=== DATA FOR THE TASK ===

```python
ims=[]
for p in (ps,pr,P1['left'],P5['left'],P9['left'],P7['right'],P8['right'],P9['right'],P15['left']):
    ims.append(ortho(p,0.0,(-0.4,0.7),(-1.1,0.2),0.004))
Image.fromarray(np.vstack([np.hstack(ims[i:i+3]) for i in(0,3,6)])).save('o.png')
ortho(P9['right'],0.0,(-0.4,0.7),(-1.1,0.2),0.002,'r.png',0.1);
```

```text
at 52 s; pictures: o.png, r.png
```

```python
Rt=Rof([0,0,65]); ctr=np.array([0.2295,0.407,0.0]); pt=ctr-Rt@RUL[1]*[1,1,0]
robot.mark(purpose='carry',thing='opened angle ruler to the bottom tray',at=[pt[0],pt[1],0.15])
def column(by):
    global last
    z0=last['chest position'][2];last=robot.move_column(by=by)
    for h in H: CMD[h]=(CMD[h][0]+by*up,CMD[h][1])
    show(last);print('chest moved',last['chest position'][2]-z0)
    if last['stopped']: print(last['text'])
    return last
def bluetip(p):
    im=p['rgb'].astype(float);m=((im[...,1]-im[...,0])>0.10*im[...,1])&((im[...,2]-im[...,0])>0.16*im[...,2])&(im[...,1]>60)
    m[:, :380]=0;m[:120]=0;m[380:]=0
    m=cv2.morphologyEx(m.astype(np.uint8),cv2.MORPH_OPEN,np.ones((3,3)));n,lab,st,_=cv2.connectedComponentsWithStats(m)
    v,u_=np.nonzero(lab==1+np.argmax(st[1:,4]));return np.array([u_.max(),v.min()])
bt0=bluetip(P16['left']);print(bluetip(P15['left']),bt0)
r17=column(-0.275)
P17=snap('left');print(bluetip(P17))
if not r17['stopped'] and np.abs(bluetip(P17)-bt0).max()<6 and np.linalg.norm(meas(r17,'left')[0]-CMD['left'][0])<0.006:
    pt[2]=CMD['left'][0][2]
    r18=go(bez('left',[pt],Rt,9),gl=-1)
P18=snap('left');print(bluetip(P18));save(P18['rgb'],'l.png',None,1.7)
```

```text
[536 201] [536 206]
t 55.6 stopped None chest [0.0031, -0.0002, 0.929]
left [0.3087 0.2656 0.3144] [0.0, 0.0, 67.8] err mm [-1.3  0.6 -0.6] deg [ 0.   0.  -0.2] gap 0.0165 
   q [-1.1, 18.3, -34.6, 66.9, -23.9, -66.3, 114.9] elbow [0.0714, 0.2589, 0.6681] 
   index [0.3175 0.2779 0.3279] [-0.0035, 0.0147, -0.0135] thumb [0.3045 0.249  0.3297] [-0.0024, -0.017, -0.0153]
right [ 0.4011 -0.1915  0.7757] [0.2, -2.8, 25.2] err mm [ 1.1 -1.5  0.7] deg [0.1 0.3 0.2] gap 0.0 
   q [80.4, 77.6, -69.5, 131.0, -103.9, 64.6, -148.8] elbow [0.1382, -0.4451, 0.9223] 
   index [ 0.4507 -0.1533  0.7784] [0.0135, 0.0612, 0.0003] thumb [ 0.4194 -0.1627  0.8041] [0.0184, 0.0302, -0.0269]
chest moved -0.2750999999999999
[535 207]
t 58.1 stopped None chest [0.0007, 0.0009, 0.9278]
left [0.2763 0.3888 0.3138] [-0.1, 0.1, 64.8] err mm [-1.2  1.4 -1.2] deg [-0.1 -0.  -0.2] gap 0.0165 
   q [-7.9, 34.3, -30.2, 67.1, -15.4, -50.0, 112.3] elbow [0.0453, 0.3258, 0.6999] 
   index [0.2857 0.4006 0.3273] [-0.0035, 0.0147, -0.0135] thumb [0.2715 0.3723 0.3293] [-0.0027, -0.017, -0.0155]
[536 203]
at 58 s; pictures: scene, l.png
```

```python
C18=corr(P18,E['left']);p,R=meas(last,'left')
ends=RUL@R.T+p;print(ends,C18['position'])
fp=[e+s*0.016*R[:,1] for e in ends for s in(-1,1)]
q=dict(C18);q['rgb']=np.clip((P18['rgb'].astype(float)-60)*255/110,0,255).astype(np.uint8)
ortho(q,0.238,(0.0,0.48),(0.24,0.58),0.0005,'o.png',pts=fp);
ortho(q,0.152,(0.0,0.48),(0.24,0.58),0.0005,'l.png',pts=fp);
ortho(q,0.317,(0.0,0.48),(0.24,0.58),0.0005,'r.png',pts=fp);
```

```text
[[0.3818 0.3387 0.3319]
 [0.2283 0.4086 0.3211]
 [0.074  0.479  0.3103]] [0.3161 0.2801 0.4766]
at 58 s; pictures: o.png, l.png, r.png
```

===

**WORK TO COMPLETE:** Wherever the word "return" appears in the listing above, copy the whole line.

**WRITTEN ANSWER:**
    return last
    v,u_=np.nonzero(lab==1+np.argmax(st[1:,4]));return np.array([u_.max(),v.min()])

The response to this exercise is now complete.